Steedman situates her study in a now familiar feminist theoretical framework that highlights class, gender, and ethnicity as the primary determinants of women's experience. She also stresses the interconnectedness of family and workplace, arguing that patriarchal ideals and family practices regarding proper roles for women and men moulded gender relations in the workplace. Thus when women, who were ideally to be angels in the home, took to the factory floor, "they were perceived as 'angels', the 'other', separated from the earthly hierarchy and expected to follow the bidding of the men who worked around them ... "(2).

As the author herself concedes, however, the "angel" analogy is not entirely fitting. Clearly women in the clothing industry were fully human and struggled daily against the consequences of being caught in an earthly hierarchy in which they occupied the lowest ranks. A more accurate title for the book might have been "Little Sisters" in the Workplace: Men's Treatment of Women in the Ontario and Quebec Clothing Industries, 1890-1940, since the focus is on how men in the garment industry in central Canada constructed gender relations in the workplace. According to Steedman, working-class men treated women workers as "little sisters" who needed men to speak for them and to protect them. She traces in great detail how trade unionists acted with male managers and government officials to define and redefine what constituted skilled labour to the detriment of women workers.

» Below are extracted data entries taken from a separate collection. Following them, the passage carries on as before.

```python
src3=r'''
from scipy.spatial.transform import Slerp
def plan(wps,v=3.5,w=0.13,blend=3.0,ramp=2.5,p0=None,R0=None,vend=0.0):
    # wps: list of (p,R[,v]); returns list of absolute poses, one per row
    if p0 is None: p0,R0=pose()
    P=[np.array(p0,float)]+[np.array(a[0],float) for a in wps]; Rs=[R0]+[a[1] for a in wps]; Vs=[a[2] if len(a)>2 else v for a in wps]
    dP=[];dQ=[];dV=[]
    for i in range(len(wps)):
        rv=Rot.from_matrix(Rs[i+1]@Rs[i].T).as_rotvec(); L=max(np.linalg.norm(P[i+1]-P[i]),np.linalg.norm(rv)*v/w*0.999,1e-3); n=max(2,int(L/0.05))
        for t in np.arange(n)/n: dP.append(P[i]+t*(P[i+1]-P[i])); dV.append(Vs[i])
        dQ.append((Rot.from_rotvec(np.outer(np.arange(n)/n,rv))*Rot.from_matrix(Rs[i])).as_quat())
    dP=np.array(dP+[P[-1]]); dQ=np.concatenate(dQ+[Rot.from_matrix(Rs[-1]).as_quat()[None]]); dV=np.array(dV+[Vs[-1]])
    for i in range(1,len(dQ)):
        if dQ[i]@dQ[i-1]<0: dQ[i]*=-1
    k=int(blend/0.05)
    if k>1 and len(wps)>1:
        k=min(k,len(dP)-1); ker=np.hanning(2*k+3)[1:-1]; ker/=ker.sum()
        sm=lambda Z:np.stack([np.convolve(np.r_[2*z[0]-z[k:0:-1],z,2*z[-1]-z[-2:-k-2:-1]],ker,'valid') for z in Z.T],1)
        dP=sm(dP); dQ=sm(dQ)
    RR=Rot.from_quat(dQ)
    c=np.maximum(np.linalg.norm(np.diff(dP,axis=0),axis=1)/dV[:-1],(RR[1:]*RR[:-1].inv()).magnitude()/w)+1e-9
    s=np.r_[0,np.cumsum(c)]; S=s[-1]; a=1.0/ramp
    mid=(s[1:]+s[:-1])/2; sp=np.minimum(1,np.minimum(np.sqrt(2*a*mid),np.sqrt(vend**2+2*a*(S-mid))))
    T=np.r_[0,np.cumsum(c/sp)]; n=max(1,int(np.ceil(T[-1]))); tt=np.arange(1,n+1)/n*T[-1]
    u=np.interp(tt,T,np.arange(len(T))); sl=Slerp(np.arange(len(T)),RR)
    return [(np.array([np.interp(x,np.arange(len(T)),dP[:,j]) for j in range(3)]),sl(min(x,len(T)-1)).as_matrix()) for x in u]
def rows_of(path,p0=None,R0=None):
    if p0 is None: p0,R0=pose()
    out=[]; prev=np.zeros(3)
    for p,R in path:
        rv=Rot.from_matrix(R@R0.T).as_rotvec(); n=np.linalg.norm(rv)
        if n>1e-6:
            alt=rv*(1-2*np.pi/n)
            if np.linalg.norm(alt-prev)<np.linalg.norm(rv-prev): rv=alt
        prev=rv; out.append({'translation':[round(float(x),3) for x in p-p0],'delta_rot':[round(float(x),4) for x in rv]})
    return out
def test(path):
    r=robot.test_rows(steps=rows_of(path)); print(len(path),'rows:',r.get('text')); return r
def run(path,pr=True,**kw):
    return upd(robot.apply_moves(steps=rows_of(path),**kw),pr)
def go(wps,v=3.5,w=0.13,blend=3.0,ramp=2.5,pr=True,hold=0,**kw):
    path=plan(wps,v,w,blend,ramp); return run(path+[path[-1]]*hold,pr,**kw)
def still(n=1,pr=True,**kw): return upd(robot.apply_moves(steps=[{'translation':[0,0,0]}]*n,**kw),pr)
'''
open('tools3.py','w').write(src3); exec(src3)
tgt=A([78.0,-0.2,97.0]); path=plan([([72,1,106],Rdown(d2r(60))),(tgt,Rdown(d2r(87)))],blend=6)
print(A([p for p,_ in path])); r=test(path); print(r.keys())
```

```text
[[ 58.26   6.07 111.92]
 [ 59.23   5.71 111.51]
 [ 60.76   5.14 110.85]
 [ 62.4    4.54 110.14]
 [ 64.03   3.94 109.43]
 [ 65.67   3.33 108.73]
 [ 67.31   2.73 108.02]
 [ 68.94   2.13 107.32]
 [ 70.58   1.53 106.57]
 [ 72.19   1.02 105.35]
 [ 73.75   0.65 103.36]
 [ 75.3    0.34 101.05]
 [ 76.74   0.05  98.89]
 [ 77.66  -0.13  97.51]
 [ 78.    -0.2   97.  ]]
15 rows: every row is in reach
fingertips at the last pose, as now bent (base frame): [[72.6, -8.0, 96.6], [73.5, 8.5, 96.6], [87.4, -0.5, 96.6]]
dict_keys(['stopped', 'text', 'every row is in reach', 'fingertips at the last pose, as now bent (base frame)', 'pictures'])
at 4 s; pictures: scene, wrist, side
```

Although Steedman represents the women workers in her introduction as "highly skilled workers ... ready to take action in the streets or factories, to do battle with the authorities of government and workplace ... "(2), most of her discussion underlines their marginality because it concentrates on men's actions. Men in the industry consistently robbed women of their identity as adult workers by referring to them as "girls" and by viewing them as unskilled or semi-skilled, transient workers. Thus one is left wondering about the extent of female workers' agency, since little evidence is presented for it. The author does use interviews with a handful of retired female garment workers to attenuate the male-dominated narrative by giving women a voice. It is regrettable, however, that she did not conduct more interviews with French-Canadian workers, who accounted for the majority of workers in the Quebec garment industry after 1930. Another useful source of information about French-Canadian workers and their activ ism would have been the Montreal newspapers, but there is no evidence that the author used either the English-language or the French-language press. By using these sources, Steedman might have been able to provide a more satisfying explanation as to why" ... young French-Canadian women moved into a union movement led by older Jewish men" (176) who did not view them as their equals. She mentions only very briefly the Quebec Catholic trade union movement during the 1930s. Yet, in early 1937, approximately one hundred employers in the Montreal garment industry recognized affiliates of the Confederation des travailleurs catholiques du Canada as the bargaining agent for their employees. Thus, by familiarizing the workers with industrial trade unionism, the Catholic unions helped to lay the groundwork for the organizational drive and famous strike led by the International Ladies' Garment Workers' Union in 1937.

As Steedman's book reveals, the Canadian garment industry was incredibly complex. Men's and women's clothing production had distinctive characteristics and dynamics, and each was further fragmented into various manufacturing sectors (coats, suits, shirts, dresses, etc.) The age, gender, and ethnic composition of the work force varied considerably according to type of clothing manufactured, As a result, the author's detailed account is complicated and sometimes hard to follow. Organizing the material first by industry sector and by province (men's clothing industry or women's clothing industry in Ontario/Quebec) and then chronologically within each sector might have made it easier for the reader to extract significant comparisons and contrasts in the consequences of the sexual division of labour and union activities across sectors.